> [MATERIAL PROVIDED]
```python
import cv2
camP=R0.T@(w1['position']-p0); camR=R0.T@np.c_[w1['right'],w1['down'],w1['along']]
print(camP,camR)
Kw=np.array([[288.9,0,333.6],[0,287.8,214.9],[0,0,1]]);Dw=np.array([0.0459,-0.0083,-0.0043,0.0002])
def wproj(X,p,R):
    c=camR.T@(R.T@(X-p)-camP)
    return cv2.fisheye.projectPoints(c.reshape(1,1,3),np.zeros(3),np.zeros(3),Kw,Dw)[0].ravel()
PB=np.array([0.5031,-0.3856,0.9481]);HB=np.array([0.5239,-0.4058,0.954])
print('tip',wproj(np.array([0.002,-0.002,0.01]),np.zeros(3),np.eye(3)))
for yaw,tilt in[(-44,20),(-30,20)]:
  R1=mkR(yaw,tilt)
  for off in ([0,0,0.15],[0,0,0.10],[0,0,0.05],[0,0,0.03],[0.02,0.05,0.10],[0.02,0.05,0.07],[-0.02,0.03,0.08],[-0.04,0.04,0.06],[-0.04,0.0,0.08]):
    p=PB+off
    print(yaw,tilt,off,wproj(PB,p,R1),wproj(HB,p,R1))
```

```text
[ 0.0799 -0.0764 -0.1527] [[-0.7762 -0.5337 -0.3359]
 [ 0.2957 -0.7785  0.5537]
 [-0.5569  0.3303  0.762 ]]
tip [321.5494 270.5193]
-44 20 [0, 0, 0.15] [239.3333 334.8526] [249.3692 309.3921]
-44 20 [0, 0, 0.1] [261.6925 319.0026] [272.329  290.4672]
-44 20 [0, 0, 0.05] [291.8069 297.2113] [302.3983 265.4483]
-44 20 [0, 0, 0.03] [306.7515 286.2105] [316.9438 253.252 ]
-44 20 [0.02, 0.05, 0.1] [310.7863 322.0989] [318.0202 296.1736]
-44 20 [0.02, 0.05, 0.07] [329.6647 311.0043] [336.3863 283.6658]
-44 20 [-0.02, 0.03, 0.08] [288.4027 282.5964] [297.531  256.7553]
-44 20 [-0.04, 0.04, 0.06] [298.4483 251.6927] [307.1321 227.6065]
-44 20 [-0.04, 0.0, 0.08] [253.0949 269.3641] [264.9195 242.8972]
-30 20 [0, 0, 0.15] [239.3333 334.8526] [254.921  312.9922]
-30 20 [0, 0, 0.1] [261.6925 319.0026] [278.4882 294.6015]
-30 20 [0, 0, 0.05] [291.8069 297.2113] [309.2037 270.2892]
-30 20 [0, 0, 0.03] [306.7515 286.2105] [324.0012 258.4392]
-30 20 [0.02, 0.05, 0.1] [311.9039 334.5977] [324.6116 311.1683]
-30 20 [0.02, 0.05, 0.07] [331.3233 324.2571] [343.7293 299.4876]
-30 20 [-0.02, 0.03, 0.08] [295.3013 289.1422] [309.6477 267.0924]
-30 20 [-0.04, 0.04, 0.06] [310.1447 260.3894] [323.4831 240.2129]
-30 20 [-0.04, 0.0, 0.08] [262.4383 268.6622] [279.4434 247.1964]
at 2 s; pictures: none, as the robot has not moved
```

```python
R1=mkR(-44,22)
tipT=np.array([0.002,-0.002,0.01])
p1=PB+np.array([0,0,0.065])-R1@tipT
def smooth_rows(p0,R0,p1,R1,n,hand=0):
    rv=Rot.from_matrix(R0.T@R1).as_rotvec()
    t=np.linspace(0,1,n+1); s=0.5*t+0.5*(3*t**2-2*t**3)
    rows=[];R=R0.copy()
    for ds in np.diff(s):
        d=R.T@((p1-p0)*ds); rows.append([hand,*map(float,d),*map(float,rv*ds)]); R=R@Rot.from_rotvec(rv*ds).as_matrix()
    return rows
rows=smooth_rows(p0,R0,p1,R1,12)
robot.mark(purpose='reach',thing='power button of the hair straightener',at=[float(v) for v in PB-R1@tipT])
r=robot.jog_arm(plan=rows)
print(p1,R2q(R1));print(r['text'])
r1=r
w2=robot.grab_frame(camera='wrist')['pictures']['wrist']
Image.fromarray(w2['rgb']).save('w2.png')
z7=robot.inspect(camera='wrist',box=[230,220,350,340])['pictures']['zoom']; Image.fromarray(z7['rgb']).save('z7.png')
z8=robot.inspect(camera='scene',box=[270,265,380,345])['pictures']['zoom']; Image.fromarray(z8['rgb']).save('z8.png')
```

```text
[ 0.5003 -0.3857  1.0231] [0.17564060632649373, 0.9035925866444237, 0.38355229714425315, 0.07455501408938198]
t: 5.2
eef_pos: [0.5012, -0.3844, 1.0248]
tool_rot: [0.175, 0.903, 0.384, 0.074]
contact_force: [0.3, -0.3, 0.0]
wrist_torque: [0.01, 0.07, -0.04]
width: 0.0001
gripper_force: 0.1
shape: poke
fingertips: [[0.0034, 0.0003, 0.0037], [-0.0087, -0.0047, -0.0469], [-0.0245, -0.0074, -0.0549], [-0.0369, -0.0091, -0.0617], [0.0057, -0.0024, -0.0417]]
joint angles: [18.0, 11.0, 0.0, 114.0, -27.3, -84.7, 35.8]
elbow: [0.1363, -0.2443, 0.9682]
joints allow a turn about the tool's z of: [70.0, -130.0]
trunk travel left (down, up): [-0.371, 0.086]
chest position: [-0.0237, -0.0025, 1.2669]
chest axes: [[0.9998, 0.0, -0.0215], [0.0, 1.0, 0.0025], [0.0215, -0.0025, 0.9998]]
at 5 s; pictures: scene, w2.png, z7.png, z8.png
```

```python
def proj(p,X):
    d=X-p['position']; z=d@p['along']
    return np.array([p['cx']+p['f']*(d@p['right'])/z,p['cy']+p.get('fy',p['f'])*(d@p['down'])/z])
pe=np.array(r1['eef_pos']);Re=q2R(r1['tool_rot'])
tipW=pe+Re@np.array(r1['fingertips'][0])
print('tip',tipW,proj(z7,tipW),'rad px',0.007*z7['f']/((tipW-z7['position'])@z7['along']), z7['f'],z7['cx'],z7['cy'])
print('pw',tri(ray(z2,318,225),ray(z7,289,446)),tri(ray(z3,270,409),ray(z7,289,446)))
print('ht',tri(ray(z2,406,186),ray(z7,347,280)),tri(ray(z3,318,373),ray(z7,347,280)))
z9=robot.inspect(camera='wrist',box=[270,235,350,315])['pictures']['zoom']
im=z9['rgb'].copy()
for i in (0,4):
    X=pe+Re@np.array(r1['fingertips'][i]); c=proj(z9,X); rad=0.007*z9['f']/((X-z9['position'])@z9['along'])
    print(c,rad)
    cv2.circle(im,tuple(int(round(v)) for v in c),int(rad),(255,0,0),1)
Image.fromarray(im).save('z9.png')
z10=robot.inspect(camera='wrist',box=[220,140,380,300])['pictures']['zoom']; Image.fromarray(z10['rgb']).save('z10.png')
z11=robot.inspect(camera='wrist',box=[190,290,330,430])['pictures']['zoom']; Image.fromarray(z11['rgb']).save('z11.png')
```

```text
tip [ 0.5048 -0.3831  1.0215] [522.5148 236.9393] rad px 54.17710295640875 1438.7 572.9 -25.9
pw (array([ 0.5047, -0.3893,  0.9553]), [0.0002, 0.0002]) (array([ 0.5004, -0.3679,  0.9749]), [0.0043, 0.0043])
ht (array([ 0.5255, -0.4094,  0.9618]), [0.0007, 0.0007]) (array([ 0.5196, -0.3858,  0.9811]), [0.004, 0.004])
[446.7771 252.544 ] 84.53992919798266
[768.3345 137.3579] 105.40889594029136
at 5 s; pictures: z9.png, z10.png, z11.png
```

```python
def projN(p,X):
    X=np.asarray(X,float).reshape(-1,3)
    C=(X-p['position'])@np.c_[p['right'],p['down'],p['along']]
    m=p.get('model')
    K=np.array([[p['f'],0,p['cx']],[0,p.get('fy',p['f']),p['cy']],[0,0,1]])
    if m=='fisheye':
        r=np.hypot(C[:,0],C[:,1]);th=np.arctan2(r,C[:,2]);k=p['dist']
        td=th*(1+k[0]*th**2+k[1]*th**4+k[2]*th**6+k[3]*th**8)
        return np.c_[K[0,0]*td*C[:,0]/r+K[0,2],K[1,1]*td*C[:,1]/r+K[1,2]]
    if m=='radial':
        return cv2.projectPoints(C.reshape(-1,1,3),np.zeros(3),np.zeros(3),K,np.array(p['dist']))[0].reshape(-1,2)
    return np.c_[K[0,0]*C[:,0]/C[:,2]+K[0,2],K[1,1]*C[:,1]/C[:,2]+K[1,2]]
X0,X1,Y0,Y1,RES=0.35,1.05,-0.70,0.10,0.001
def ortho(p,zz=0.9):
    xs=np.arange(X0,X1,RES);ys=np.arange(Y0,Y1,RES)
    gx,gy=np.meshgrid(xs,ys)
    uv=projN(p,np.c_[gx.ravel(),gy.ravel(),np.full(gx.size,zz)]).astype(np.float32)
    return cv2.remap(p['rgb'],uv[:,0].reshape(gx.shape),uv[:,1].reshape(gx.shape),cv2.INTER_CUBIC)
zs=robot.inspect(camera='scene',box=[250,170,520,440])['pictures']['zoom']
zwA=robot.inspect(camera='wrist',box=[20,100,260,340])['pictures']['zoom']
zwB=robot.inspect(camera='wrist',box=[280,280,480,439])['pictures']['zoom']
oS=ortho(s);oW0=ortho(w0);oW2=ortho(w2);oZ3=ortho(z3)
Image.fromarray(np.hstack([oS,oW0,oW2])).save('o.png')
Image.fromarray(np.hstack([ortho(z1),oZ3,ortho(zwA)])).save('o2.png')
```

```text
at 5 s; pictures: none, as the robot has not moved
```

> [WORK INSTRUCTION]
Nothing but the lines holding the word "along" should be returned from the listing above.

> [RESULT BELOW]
camP=R0.T@(w1['position']-p0); camR=R0.T@np.c_[w1['right'],w1['down'],w1['along']]
    d=X-p['position']; z=d@p['along']
print('tip',tipW,proj(z7,tipW),'rad px',0.007*z7['f']/((tipW-z7['position'])@z7['along']), z7['f'],z7['cx'],z7['cy'])
    X=pe+Re@np.array(r1['fingertips'][i]); c=proj(z9,X); rad=0.007*z9['f']/((X-z9['position'])@z9['along'])
    C=(X-p['position'])@np.c_[p['right'],p['down'],p['along']]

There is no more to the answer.